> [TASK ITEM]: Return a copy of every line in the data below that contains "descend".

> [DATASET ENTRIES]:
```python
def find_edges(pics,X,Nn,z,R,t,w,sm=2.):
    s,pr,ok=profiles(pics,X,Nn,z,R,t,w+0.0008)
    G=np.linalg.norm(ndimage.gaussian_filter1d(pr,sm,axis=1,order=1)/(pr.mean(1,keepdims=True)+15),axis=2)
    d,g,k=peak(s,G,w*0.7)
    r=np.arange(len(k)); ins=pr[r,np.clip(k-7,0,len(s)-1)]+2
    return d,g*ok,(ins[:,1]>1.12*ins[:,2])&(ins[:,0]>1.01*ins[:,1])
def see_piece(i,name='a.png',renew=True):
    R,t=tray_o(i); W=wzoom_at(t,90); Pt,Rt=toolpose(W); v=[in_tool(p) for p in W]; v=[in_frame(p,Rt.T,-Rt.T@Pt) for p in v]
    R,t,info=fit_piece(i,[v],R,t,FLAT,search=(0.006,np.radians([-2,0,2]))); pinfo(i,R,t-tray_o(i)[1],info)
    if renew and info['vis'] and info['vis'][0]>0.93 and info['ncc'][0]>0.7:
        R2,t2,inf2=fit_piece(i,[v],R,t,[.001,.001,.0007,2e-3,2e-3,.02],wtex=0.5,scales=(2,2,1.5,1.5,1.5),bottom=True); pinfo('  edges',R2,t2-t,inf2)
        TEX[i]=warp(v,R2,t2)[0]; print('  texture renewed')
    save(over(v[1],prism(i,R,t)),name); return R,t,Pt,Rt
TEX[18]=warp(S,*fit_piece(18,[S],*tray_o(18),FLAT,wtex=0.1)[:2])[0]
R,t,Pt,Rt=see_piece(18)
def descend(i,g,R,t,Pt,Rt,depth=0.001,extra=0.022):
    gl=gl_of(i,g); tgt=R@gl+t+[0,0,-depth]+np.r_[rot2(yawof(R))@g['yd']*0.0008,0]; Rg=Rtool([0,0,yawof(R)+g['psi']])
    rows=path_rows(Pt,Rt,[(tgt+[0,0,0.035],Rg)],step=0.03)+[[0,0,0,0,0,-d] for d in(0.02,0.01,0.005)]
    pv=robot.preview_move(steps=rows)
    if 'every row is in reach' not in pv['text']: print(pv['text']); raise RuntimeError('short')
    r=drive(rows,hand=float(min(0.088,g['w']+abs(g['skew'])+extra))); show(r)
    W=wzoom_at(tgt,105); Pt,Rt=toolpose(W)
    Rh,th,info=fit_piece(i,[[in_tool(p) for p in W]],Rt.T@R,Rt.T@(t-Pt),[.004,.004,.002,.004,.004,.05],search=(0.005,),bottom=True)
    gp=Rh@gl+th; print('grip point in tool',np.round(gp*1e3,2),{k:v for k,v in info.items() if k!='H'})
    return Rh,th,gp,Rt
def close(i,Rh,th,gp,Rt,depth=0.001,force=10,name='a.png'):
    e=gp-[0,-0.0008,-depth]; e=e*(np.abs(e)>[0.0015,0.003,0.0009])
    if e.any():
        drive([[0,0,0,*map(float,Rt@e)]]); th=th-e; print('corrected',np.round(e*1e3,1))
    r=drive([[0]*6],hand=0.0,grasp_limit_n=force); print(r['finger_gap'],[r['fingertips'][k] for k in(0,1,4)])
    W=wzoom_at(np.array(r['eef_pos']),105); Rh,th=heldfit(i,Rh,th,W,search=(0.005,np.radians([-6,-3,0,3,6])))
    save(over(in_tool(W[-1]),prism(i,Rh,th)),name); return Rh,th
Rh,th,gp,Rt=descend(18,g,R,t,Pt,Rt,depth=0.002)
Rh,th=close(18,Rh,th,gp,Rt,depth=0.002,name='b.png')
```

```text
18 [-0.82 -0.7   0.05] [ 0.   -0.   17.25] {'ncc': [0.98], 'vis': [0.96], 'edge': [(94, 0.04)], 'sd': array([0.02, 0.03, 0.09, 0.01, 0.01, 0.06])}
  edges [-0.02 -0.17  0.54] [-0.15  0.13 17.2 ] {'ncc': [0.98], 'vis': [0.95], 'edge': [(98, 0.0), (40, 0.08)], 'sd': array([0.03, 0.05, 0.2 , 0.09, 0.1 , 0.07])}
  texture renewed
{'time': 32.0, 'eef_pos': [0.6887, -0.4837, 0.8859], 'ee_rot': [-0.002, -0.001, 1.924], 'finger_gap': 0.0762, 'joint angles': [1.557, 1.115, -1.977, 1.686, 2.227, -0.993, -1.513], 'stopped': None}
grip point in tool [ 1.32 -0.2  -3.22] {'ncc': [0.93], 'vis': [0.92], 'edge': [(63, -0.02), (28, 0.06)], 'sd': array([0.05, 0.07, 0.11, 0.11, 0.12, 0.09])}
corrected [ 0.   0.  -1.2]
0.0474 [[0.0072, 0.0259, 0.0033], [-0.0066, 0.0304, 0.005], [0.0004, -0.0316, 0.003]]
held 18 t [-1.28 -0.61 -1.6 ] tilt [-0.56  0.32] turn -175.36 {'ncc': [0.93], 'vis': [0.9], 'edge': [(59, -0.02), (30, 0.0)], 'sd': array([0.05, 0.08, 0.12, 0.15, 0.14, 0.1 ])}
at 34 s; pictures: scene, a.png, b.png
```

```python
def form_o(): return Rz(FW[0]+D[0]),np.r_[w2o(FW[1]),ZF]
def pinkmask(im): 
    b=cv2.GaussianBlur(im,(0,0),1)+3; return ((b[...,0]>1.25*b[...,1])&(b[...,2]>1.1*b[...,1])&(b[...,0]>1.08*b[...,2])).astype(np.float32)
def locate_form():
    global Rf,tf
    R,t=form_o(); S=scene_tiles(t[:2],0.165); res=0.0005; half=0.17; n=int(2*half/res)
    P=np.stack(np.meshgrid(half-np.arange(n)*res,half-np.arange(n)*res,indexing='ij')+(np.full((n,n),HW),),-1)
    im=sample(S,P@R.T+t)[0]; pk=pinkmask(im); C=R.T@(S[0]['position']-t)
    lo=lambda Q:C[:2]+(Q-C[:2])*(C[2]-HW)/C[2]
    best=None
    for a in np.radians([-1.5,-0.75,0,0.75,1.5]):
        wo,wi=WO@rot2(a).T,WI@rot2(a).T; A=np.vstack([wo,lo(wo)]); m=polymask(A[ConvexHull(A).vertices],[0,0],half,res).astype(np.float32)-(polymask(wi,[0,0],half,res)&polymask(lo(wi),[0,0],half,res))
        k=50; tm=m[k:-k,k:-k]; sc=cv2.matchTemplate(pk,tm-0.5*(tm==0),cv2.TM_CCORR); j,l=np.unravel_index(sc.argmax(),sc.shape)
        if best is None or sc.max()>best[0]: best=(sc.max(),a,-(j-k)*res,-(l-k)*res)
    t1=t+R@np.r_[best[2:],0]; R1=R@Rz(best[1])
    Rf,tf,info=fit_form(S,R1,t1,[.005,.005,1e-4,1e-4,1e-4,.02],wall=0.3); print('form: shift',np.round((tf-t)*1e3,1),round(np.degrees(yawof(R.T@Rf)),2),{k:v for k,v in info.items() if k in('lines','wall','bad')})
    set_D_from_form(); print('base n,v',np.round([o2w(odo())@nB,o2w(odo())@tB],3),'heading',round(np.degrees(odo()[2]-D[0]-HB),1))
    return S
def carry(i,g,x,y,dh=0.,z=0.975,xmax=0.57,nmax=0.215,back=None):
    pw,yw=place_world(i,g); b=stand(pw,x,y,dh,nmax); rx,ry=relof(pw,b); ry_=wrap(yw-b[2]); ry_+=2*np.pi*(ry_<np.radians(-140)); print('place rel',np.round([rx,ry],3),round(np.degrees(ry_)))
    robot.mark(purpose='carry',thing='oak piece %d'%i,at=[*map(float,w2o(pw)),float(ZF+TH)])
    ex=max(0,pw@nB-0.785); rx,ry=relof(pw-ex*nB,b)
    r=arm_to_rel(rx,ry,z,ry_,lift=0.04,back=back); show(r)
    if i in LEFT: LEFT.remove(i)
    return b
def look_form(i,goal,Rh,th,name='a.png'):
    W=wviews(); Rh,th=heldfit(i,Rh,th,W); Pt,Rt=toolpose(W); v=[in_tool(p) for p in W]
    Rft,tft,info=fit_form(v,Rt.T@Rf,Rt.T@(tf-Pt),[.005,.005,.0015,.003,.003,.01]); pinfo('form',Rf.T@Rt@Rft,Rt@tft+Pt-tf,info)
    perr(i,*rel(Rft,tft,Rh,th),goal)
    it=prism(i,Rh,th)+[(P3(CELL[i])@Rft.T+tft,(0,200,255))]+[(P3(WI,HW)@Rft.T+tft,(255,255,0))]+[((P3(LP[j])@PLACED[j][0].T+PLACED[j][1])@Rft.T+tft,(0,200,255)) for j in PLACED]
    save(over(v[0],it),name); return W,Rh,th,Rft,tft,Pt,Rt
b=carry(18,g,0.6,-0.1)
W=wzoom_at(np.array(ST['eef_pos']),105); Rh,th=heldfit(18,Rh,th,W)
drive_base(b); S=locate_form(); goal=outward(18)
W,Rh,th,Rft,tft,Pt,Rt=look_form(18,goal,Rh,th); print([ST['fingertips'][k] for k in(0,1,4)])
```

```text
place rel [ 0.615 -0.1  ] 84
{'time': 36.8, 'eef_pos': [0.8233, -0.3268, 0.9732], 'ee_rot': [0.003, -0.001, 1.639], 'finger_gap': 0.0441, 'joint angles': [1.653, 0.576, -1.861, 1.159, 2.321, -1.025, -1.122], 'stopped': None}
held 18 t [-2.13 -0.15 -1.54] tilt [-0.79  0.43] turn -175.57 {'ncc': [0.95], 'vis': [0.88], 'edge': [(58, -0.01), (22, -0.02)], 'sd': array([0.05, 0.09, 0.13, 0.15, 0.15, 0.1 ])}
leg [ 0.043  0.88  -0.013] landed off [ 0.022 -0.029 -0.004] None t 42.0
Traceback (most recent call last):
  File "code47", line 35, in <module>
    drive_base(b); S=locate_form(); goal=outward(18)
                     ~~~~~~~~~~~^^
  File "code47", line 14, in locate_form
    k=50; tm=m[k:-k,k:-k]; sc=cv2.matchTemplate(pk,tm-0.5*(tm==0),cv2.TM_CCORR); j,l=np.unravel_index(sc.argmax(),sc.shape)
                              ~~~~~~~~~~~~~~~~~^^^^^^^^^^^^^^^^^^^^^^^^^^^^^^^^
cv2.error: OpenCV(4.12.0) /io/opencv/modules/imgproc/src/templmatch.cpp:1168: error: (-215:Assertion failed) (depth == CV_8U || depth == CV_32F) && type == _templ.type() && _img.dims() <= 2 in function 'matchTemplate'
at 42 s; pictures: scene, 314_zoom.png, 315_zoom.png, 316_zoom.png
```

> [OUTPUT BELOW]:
def descend(i,g,R,t,Pt,Rt,depth=0.001,extra=0.022):
Rh,th,gp,Rt=descend(18,g,R,t,Pt,Rt,depth=0.002)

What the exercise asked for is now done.